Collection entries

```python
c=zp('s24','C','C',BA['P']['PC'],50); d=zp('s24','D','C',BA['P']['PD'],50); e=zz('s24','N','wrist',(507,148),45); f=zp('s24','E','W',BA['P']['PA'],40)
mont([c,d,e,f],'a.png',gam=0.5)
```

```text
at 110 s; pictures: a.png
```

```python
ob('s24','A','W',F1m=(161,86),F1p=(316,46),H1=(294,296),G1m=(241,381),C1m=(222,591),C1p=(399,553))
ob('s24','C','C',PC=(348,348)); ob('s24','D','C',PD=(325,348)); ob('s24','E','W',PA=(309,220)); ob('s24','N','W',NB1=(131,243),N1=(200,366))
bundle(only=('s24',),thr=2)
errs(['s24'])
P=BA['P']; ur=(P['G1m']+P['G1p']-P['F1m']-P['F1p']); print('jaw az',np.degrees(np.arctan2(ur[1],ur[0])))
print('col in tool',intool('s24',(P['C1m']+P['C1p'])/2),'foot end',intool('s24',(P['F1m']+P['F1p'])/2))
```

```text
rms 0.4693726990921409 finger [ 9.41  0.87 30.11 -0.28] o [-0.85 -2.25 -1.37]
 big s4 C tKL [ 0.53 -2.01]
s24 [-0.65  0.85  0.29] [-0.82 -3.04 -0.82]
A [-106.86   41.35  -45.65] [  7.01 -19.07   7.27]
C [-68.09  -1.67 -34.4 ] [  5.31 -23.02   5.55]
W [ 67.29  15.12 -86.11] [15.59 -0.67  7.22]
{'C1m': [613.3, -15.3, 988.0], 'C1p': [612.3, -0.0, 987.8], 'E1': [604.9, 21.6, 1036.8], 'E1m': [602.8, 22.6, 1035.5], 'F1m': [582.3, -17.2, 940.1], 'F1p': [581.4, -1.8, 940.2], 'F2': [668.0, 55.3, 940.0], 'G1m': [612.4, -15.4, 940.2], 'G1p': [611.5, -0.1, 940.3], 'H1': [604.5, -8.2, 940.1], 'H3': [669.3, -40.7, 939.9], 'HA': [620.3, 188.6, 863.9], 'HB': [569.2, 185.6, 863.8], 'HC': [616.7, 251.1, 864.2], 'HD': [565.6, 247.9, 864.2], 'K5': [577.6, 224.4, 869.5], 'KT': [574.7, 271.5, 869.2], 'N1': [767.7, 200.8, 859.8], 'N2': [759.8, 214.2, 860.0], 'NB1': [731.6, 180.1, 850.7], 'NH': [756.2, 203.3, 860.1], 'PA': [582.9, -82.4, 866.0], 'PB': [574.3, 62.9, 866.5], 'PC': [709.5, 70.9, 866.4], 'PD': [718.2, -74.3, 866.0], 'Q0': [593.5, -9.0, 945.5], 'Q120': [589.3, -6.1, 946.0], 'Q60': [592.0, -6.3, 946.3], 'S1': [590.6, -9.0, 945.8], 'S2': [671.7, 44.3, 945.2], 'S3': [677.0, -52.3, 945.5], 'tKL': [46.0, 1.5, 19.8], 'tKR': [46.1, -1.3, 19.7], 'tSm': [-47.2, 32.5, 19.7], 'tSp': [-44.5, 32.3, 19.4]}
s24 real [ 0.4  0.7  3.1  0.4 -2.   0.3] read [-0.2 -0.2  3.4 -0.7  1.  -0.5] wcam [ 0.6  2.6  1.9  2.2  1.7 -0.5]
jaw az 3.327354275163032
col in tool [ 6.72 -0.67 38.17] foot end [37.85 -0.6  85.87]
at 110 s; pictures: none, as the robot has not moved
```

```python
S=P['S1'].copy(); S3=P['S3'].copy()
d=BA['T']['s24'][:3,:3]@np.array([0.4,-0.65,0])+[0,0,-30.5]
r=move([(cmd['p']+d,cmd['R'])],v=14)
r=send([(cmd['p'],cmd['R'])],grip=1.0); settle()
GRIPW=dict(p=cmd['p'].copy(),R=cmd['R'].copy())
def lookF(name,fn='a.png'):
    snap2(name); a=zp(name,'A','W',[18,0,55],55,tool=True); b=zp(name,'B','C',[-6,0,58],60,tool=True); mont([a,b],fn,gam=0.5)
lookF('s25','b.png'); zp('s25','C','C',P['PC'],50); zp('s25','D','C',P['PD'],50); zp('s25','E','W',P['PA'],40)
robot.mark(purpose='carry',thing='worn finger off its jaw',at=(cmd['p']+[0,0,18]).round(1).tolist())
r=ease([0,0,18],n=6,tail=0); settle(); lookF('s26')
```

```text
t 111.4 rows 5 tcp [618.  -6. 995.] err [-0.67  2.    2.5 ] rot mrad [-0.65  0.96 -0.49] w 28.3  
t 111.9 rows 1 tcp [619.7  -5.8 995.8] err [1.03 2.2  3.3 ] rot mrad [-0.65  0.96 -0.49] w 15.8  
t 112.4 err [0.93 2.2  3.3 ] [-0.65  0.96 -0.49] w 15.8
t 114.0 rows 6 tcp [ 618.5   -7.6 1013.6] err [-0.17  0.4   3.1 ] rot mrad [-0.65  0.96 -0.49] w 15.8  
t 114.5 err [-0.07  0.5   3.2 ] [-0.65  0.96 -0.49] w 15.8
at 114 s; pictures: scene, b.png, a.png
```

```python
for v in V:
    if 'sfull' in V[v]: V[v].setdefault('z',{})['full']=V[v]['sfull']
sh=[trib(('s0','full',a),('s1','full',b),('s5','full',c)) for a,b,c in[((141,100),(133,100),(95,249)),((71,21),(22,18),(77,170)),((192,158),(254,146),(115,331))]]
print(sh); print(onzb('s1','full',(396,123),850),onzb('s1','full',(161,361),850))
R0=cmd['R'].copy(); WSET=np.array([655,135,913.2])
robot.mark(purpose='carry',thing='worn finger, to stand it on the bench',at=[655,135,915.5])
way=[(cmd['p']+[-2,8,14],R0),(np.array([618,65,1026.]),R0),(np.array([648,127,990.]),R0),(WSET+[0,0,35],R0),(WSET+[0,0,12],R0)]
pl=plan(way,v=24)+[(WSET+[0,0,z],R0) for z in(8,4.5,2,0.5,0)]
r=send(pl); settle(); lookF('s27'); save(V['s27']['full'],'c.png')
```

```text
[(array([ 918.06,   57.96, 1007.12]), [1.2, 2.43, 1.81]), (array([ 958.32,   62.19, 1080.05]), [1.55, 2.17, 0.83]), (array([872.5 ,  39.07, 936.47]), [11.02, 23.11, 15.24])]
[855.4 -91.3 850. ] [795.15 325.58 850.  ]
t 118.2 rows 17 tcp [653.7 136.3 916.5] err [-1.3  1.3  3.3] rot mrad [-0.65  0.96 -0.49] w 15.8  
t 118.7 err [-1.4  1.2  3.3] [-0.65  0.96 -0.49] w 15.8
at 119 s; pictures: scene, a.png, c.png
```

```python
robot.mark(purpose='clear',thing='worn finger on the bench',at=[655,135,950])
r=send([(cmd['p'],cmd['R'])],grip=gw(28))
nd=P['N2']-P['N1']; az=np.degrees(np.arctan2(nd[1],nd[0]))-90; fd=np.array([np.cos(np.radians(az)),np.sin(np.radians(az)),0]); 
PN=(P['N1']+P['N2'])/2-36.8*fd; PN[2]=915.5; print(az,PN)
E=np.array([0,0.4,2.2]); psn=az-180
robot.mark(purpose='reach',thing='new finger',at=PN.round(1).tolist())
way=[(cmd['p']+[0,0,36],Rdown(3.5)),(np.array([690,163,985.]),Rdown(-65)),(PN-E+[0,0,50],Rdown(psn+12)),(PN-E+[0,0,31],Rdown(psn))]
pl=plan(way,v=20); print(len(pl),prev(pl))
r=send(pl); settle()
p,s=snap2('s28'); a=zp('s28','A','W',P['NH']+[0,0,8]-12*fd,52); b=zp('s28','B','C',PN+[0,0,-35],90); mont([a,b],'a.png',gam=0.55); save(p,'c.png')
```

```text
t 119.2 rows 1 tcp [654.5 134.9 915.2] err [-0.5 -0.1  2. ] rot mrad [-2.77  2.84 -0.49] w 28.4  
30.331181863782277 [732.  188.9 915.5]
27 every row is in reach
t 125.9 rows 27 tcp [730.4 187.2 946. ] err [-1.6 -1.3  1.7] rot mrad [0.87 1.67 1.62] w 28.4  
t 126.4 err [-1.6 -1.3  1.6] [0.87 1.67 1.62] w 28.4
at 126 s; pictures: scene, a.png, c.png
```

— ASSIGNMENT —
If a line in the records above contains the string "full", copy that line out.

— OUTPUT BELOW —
    if 'sfull' in V[v]: V[v].setdefault('z',{})['full']=V[v]['sfull']
sh=[trib(('s0','full',a),('s1','full',b),('s5','full',c)) for a,b,c in[((141,100),(133,100),(95,249)),((71,21),(22,18),(77,170)),((192,158),(254,146),(115,331))]]
print(sh); print(onzb('s1','full',(396,123),850),onzb('s1','full',(161,361),850))
r=send(pl); settle(); lookF('s27'); save(V['s27']['full'],'c.png')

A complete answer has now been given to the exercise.